Assurances et Internet

Publié en 2010
Jean-Claude Seys Président de l'Institut Diderot, fondateur et vice-président du groupe Covéa qui réunit les mutuelles d’assurance MAAF, MMA et GMF.

Les assureurs et, plus encore, leurs réseaux de distribution s’interrogent : les consommateurs vont-ils abandonner les réseaux physiques et vouloir souscrire par Internet ?

On ne peut répondre à cette question sans la situer dans la problématique plus vaste que représente l’impact des technologies de l’information et des communications sur notre économie.

Depuis l’avènement des premiers ordinateurs, il y a 60 ans, un certain nombre de technologies se sont développées qui convergent aujourd’hui pour former un système global de saisie, de transmission, de stockage et traitement de données.

Pour la première fois dans l’histoire, toutes les données de toute nature (physique, textes, iconographie) ont un système de représentation unique et universel : la codification numérique.

Pour la première fois, des millions d’ordinateurs, des milliards de téléphones et des milliards d’objets divers, des cartes de crédit aux badges de sécurité en passant par les puces RFID du pot de confiture, se présentent comme autant d’éléments d’un système global.

Tout objet, réel ou virtuel, a désormais son avatar numérique et celui qui ne l’a pas va tomber dans l’oubli comme les faits et pensées des hommes avant l’écriture.

Pour la première fois enfin, des systèmes logiciels sont capables de simuler l’intelligence humaine et, progressivement, avec l’informatique affective, de décrypter les sentiments humains : des robots intelligents et sensibles vont s’intégrer au « net ».

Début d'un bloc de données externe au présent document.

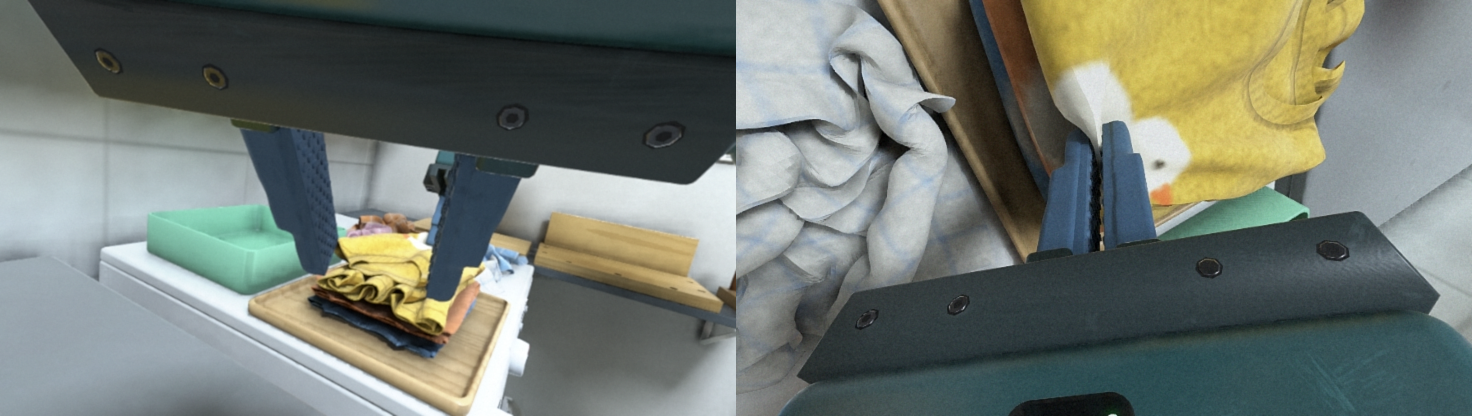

Les conséquences seront de trois ordres.

1/ Une forte augmentation de la productivité dans les services, comparable à ce que l’énergie mécanique a apporté à l’industrie. Les services sont en effet constitués pour une large part de la saisie et du traitement de données, éventuellement complétés par quelques gestes, que le système peut effectuer seul ou avec la seule intervention du bénéficiaire. C’est déjà le cas pour l’achat d’un billet d’avion et l’enregistrement à l’aéroport par exemple.
Parmi les services susceptibles de bénéficier de ce progrès, le commerce de détail : 50 % du prix de vente final de certains produits est constitué du coût de la distribution. Sauf nécessité d’un conseil, rarement donné dans la réalité, ou d’une assurance psychologique, également rare et plus rarement encore objective, le e-commerce devrait se substituer dans une large mesure au commerce traditionnel, d’autant que s’y ajoutent deux avantages supplémentaires :

2/ On considère qu’une zone de chalandise attire les clients en fonction du carré de sa surface de vente (d’où le succès des foires, des marchés et des rues spécialisées dans les cités d’autrefois). Internet fournit un marché national, voire mondial, avec la double caractéristique de la possibilité de comparer les prix et de disposer d’un large choix de fournisseurs.

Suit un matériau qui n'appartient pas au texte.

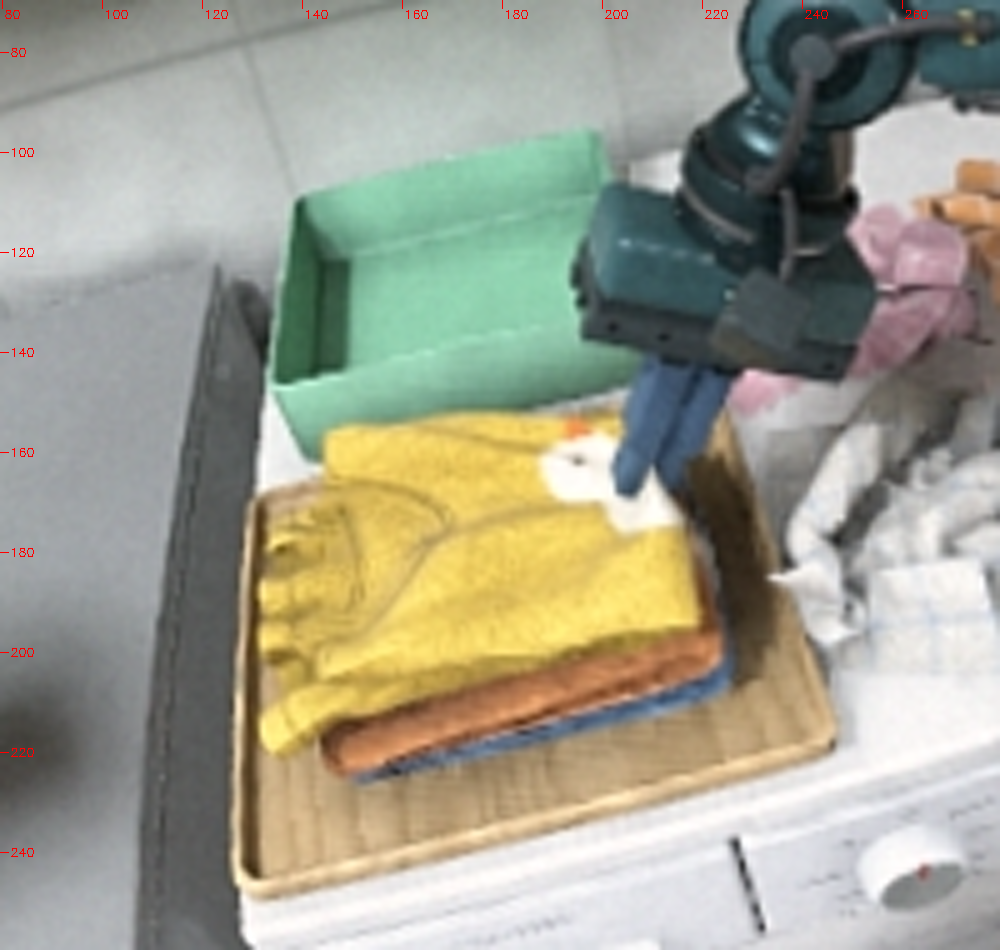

3/ Les économies de transport, de temps et des frais annexes (parking par exemple) constituent un avantage supplémentaire.

Certes, Internet a aussi quelques inconvénients, mais les avantages compétitifs doivent lui assurer, dans beaucoup de domaines, un développement ultra rapide.

En matière d’assurance, le développement devait être ralenti, du fait que :

– Le coût de la distribution est sensiblement moindre que dans l’habillement, par exemple.

– Le conseil peut être indispensable. Cependant, les professionnels de la distribution d’assurances accordent à ce facteur, tout à fait réel, une importance excessive : le conseil est réel pour une assurance d’entreprise, presque nul pour une assurance scolaire, situé quelque part entre les deux pour les autres types d’assurances. Pour en apprécier l’importance réelle, il faut rappeler que le Net peut aussi donner des conseils, et que sa capacité dans ce sens va s’intensifier avec la montée en puissance de consommateurs habitués à la pratique d’Internet.

De plus, puisqu’Internet peut capter des informations de toute nature relative à l’acheteur, tout opérateur capable de les appréhender, de les trier et de les exploiter intelligemment va disposer sur les distributeurs classiques d’un avantage compétitif écrasant : il pourra faire une offre d’emblée pertinente, et, en économisant des dépenses de marketing inutiles, offrir des tarifs encore plus attractifs. Pour l’instant toutefois, personne ne semble avoir mis en évidence des informations disponibles de cette manière significatives en termes de sélection des risques.

Comme le développement de la productivité dans la fabrication, celle des services devrait abaisser leur coût, et libérer un volant important de ressources humaines.

Il n’y aura poursuite de croissance de nos économies qu’autant que le redéploiement de ces ressources humaines sera assuré, soit pour la satisfaction de besoins déjà identifiés comme la santé, soit pour les besoins relatifs à l’information, la connaissance, la relation, le jeu, l’art, la religion, qu’Internet pourrait aider à satisfaire et qui sont encore latents.